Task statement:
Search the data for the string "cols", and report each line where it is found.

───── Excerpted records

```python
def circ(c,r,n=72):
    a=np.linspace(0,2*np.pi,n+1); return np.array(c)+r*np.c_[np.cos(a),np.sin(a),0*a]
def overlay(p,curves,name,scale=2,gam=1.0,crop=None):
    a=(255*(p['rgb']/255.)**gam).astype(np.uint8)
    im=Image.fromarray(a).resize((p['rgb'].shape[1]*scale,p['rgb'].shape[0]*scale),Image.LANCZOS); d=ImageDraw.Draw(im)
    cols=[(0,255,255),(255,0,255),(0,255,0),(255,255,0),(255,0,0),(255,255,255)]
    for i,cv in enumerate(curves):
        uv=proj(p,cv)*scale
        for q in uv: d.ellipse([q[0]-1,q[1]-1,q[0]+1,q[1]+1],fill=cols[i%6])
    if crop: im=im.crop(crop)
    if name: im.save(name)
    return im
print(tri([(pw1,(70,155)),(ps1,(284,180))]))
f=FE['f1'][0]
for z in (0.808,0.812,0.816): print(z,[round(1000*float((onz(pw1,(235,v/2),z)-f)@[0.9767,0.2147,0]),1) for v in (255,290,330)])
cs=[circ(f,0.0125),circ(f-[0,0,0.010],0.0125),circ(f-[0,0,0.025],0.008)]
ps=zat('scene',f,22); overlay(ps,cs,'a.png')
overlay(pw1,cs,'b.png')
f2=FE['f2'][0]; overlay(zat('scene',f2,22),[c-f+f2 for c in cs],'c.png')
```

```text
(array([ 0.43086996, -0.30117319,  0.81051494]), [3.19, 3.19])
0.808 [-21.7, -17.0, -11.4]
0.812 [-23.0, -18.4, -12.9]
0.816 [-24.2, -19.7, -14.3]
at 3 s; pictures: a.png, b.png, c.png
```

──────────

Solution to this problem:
    cols=[(0,255,255),(255,0,255),(0,255,0),(255,255,0),(255,0,0),(255,255,255)]
        for q in uv: d.ellipse([q[0]-1,q[1]-1,q[0]+1,q[1]+1],fill=cols[i%6])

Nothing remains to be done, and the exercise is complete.